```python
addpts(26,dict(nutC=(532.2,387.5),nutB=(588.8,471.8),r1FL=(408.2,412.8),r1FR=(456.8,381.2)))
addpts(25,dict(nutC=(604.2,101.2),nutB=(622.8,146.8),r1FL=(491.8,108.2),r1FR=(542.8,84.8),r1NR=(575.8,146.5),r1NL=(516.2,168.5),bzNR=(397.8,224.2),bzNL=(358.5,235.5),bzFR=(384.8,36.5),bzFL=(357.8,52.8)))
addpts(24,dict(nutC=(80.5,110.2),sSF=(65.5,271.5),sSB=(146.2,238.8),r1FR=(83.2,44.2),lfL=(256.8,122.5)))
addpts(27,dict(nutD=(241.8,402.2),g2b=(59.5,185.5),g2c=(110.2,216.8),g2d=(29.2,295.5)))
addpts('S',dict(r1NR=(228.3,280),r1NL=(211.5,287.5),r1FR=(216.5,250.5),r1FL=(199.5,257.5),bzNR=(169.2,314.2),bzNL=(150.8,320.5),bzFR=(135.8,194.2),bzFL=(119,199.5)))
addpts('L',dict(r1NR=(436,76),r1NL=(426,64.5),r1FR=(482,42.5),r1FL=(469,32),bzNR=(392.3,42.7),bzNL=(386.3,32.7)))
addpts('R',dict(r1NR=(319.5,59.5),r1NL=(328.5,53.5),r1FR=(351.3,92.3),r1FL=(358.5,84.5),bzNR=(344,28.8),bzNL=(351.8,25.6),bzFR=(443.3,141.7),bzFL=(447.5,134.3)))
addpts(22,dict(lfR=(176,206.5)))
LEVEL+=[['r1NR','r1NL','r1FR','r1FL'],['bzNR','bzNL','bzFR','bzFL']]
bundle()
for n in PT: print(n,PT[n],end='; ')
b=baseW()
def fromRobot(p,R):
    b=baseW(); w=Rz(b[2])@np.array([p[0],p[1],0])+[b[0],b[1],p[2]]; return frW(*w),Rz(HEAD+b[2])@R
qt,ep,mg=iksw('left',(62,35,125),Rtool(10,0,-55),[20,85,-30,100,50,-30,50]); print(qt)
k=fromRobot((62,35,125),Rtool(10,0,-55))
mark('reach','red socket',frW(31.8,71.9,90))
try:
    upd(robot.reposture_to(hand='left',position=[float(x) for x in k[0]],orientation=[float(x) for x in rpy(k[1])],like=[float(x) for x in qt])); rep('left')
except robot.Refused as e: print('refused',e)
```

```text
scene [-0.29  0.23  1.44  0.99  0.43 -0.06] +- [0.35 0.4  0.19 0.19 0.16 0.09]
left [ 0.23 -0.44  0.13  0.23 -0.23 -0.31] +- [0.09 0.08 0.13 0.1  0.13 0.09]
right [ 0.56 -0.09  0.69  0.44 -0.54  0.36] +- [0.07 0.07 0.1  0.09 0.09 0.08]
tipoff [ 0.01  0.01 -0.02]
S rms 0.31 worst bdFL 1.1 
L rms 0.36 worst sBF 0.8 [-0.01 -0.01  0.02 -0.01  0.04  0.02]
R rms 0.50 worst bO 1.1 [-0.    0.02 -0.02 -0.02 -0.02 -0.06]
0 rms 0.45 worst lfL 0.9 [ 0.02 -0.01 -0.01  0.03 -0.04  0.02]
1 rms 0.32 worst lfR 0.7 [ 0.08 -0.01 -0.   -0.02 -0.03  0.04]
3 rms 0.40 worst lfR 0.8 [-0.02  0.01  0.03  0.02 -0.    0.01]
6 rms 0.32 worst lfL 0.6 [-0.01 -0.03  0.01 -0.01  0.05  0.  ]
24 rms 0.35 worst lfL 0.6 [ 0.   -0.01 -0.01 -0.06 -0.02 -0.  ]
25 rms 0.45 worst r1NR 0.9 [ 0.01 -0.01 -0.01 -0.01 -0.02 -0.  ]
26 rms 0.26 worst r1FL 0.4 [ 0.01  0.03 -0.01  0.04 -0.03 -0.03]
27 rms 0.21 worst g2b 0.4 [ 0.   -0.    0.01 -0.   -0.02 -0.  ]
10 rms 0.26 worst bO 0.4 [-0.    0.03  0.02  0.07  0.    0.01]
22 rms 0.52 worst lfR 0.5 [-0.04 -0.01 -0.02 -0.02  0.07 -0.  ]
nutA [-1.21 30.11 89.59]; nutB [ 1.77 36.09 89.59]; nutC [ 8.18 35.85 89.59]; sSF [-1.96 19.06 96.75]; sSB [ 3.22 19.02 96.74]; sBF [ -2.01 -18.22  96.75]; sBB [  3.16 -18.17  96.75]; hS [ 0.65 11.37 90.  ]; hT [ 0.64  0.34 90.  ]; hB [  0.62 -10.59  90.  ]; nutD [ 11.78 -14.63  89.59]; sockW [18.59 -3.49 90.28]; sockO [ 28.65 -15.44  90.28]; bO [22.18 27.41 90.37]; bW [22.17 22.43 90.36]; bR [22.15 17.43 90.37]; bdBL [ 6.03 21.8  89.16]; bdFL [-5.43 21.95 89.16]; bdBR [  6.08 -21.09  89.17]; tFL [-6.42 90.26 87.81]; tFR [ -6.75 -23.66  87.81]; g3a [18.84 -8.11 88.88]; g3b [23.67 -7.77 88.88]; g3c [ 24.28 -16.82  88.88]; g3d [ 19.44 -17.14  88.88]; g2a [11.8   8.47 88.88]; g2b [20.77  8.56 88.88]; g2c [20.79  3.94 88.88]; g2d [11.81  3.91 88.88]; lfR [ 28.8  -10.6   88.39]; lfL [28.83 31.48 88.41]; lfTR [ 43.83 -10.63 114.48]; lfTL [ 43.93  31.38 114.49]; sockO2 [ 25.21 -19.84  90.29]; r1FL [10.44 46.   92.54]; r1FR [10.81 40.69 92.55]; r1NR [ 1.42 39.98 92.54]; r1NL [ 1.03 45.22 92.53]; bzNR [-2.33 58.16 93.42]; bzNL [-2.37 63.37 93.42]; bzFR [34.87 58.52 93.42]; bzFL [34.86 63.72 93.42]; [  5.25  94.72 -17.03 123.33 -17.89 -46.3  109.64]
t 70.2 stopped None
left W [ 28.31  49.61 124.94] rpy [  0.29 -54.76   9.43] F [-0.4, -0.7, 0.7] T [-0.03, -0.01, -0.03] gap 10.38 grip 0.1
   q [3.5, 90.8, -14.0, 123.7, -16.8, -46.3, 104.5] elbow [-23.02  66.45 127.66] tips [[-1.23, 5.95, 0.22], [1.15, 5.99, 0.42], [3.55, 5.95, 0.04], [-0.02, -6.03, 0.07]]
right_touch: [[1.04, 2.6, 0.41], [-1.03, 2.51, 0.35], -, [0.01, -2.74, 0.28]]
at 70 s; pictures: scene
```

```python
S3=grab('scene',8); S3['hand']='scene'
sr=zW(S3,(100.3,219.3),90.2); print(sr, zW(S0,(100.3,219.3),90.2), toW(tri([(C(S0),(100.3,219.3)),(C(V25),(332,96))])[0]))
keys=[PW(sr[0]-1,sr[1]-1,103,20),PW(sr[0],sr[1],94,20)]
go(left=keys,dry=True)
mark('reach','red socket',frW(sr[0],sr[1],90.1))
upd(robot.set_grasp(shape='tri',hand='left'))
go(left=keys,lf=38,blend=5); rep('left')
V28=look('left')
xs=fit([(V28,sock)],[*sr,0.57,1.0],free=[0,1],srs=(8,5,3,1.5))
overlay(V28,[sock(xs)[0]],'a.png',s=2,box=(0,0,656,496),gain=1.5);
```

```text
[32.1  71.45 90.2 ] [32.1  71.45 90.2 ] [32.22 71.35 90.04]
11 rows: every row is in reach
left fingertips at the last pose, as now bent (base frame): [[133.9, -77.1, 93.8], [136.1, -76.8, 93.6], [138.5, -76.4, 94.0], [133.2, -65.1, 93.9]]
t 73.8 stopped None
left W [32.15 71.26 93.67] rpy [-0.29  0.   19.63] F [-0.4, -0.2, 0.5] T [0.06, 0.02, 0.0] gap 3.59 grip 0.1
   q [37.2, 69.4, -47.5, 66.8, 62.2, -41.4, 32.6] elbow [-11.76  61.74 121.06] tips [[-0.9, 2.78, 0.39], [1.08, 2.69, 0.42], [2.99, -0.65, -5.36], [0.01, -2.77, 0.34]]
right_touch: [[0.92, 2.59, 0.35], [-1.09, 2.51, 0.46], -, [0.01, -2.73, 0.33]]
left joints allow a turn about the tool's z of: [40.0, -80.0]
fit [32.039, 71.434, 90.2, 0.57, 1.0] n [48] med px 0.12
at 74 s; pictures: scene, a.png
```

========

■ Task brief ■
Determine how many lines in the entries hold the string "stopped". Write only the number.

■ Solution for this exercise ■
2